Именно эта, забытая, нежная и тонкая, была для неё самой страшной из опор. За неё она когда ухватывалась, та непременно рвалась, и Вера скользила в глубину… Если бы Вера попробовала отыскать её начало, опору опор, то не хватило бы, пожалуй, и десяти лет, так прочно, так надёжно зарастают такие. Ей иногда, когда совсем не оставалось сил, хотелось в голос, в визг кричать: «Я люблю тебя!!! Скажи мне!», и, сливаясь с ним в одно напряжённое чудо, погружаться в возбуждённый влажный жар ожидающего спальника. Но из ответной тишины на неё смотрели добрые глаза, и пустота за ними так отчётливо проступала сверкающим простором на склонах, что она от неутолимости желания и от ощущения собственной вины снова начинала задыхаться и, обессиленная, отдёргивала занавеску завтра.

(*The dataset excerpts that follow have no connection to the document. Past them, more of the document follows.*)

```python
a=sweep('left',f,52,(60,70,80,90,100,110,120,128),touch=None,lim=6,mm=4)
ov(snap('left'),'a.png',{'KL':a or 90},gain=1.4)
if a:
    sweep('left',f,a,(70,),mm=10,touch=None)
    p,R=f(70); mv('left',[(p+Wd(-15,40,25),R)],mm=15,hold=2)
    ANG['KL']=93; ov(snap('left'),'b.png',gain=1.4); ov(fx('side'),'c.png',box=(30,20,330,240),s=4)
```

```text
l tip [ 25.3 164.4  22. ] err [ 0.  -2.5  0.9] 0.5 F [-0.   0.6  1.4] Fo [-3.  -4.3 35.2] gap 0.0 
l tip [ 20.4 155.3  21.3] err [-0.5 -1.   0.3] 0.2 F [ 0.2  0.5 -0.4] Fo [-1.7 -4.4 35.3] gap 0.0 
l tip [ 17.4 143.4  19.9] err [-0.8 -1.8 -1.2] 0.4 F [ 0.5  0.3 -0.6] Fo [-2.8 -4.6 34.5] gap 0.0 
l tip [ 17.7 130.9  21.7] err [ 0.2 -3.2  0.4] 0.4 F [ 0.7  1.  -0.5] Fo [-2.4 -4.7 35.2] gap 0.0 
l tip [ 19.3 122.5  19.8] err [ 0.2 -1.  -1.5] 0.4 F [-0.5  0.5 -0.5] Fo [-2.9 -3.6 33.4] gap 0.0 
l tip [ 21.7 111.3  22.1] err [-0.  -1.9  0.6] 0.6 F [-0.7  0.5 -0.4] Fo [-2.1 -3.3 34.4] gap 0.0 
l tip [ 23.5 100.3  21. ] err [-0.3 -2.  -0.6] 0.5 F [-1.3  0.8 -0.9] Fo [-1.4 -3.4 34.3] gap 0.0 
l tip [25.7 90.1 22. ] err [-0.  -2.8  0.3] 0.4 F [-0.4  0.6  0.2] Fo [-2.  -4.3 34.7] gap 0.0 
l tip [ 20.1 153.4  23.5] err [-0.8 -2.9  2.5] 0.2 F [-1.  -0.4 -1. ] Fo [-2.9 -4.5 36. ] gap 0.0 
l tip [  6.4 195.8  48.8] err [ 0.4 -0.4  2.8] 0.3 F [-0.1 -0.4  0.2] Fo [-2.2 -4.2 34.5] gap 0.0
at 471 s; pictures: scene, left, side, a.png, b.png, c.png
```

Она сходила в комнату, чтобы шикнуть на расшалившуюся молодёжь:
– Скоро есть пойдём… Тихо!
По пути на кухню не удержалась, провалилась в зеркало. Там сидело что-то страшное. Чёрный клок волос и два прилипших над красными щеками глаза. Ей было не оторваться от этого зрелища и очень хотелось плакать. Но слёзы словно устали вчера, вместо них сразу подступила тошнота. Что же будет? Ей вспомнилась красная маска стыда, налипшая на лицо, когда муж, понурившись, сидел напротив неё после возвращения из похода. Бывший директор по закупкам предлагал уволиться и перейти с ним на другую подобную работу. Андрей только что рассказал ей всё и ждал её решения. Она смотрела на его лицо и отражала его своим, и, отражая, начинала чувствовать в себе его сознание. «Разведусь!» – заставила она сказать себя раздражённо, но злость, она это долго помнила, была вызвана прохладной и просторной, как двадцатилетний кредит, мыслью, что лучше бы он ей этого не говорил.
В их комнатке на стене висит фотография разрушенного храма, сделанная в одной из поездок. Веру потрясла тогда удивительная простота: такая, что всё объяснит разом, но которую никак не понять. Бросили машину, около часа с Валькой в кенгуряшике шли по дремучему лесу, и вдруг, прямо посреди леса, на малюсенькой свободной от деревьев полянке – громадная развалина изувеченной пятиглавой церкви. Кое-где остатки штукатурки, на стенах изнутри – контуры фресок видны, на полу обрывки газет пятидесятых каких-то годов… Ни надписей, ни кострищ, какие обычно бывают. Только лес и брошенная церковь, простирающая башни, в которых, если поднять голову, виден пустой круг неба. Вера никому никогда не признается, что часто, почти всегда, оставаясь в квартире одна с Кирюхой, идёт к этой своей иконе, встаёт перед ней или садится и долго про что-то на неё смотрит.
* * *
«Мидаль» разбирался быстренько. В его инструментальном ящике аккуратно хранились все необходимые ключи. Пока он не мог понять – за два или за три раза удастся перевезти эту хреновину. На улице было солнечно, впервые по-настоящему жарко. Руки знали байдарку наизусть, он мог разбирать не глядя и быть уверенным, что закончит секунда в секунду.
Скоро придёт Верка, отводившая детей к подруге. Они спустят заготовленные несколько рюкзаков – она лёгкий, он тяжёлые; он будет прилаживать на дуги части детского сонного плавсредства, а она будет помогать ему, натягивая и придерживая верёвку и улыбаясь в его глаза. После этого он обнимет её крепко-крепко, она поднимет лицо к его радостному поцелую, и они оттолкнутся вниз по течению. Вода будет смешно шепелявить, ветер – провожать их, прикольно путая ей волосы, улетая вперёд и оглядываясь на них шебутным барбосом. Только этого не будет никогда. Он уже не верил, что когда-нибудь услышит её смех. Веточка зацепилась за наивные мечты, отстала, словно потеряшка на маршруте. Её нельзя было упрекнуть за это – он знал не понаслышке, насколько сложно брать высокие перевалы без кислородных баллонов. Когда каждую секунду приходится перебарывать считающий, что он умирает, организм.